In the end we depict the information using histogram as shown below -

review_words <- review %>%
  select(listing_id, reviewer_id, reviewer_name, comments) %>%
  unnest_tokens(word, comments) %>%
  filter(!word %in% stop_words$word,
         str_detect(word, "^[a-z']+$"))

AFINN <- sentiments %>%
  filter(lexicon == "AFINN") %>%
  select(word, afinn_score = score)

reviews_sentiment <- review_words %>%
  inner_join(AFINN, by = "word") %>%
  group_by(listing_id ) %>%
  summarize(sentiment = mean(afinn_score))

reviews_sentiment2 <- reviews_sentiment %>% 
  inner_join(listings,by=c("listing_id"="id")) %>%
               select(host_is_superhost, listing_id, sentiment)

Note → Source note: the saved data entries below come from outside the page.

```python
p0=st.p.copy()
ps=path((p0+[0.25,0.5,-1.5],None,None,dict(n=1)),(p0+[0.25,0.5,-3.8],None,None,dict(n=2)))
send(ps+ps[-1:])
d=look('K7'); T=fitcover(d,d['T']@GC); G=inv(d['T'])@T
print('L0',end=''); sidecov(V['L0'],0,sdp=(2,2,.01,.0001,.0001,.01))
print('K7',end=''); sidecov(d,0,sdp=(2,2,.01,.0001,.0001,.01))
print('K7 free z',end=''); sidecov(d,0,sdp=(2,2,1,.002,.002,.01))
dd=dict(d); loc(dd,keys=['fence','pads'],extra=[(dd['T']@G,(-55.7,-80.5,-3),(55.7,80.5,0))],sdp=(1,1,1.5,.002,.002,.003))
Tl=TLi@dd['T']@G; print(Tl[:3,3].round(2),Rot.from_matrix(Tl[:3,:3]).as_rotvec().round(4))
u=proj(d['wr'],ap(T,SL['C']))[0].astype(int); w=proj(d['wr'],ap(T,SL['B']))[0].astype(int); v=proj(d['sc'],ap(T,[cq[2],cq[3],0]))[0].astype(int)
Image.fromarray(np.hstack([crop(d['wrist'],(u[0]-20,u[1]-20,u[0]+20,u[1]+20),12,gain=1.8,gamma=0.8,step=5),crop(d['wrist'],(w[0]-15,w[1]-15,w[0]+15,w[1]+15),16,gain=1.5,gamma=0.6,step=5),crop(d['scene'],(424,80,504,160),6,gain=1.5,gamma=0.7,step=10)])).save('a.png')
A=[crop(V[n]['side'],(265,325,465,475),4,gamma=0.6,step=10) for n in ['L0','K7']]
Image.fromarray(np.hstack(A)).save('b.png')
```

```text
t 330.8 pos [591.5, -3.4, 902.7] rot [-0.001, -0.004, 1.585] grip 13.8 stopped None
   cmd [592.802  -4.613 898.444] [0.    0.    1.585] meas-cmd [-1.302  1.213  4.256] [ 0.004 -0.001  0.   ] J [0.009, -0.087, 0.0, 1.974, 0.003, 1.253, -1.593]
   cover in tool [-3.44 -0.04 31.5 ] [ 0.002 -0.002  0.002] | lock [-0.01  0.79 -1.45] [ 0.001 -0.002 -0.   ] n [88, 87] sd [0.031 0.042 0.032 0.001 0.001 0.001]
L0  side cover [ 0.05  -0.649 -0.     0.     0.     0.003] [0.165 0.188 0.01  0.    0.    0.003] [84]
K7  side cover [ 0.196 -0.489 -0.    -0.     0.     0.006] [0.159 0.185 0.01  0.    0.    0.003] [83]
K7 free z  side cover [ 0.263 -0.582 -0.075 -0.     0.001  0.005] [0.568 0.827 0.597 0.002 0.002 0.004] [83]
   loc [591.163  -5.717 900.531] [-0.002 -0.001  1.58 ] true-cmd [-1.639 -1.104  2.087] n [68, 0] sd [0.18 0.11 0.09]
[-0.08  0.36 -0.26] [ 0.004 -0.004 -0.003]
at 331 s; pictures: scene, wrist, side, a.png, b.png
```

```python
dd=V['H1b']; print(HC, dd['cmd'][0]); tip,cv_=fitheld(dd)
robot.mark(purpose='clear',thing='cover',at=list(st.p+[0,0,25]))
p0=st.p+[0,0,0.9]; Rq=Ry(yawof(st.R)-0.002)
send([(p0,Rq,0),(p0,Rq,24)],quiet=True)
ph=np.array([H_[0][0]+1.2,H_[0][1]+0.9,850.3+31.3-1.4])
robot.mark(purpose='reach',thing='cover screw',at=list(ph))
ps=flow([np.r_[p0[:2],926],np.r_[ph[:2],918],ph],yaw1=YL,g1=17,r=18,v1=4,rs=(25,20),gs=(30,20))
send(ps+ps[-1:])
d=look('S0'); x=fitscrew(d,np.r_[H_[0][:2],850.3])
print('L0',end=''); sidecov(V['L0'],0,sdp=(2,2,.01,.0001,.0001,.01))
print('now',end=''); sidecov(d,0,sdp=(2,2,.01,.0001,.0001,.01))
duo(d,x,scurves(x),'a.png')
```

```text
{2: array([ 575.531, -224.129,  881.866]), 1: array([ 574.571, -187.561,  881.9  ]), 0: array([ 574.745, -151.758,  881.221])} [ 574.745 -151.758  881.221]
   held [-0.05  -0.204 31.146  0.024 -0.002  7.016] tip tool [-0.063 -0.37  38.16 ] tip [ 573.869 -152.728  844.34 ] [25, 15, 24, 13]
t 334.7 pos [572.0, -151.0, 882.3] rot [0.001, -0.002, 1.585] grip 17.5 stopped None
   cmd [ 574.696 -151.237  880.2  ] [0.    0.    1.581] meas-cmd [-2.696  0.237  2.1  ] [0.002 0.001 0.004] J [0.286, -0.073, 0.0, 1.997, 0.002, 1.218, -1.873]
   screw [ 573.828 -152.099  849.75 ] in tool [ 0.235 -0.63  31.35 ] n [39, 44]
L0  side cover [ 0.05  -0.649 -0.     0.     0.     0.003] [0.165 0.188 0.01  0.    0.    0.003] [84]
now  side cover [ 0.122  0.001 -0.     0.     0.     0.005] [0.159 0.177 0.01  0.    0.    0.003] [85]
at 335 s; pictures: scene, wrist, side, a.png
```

ggplot(reviews_sentiment2, aes(x=sentiment))+
  geom_histogram(binwidth = 0.05, aes(fill = host_is_superhost))+
  labs(title="Histogram of AFFIN lexicon sentiment score",
       x="Mean AFFIN Score", y="Count") +
  theme_minimal()

It turns out that superhosts do not gurantee that customers would have the best experinece.

Most reviews words which are captured by AFFIN lexicon are positive since we see the histogram of mean AFFIN score as approximately normal with mean at +2.

4.5 Word Cloud

We can also understand about the most common listing words through a wordcloud as depicted below -

#making a data frame of words and its frequency
cloud <- as.data.frame(listings_words %>% 
                         group_by(word) %>%
                         summarise(no_rows = length(word)))

#building the word cloud
wordcloud(words = cloud$word, freq = cloud$no_rows, min.freq = 5,
          max.words=150, random.order=FALSE, random.color=FALSE, rot.per=0.33, 
          colors=brewer.pal(1, "Dark2"))

5. Summary

The following questions have been attempted:

What are the most common words mentioned in the listing descriptions?

Where are affordable listings located in the city?

Do listing descriptions showcase the same attributes which customers really care about?

How are the listings distributed across neighbourhood?

Implementation summary:

The data was scraped and manipulated accordingly for the analysis. The data was then reviewed graphically and sentiment analysis was done using histograms, word cloud, and horizontal bar charts. Reviews given to super hosts of Airbnb were also analysed. Also, a ggmap function was used to classify the listings of Seattle.

Insights obtained:

  • Top 20 keywords in reviews tell us that comfort, cleanliness, locations, space are some of the important factors which matter to the customers and some of these are rightly advertised in listing descriptions.

  • We observe that, in general, prices of homestays are higher in the center of the city.

  • $100 is the median price of an AirBnB homestay in Seattle.

  • It turns out that superhosts do not gurantee that customers would have the best experinece.

  • Most reviews words which are captured by AFFIN lexicon are positive since we see the histogram of mean AFFIN score as approximately normal with mean at +2.

  • There might be a data quality issue in neighbourhood_cleaned column.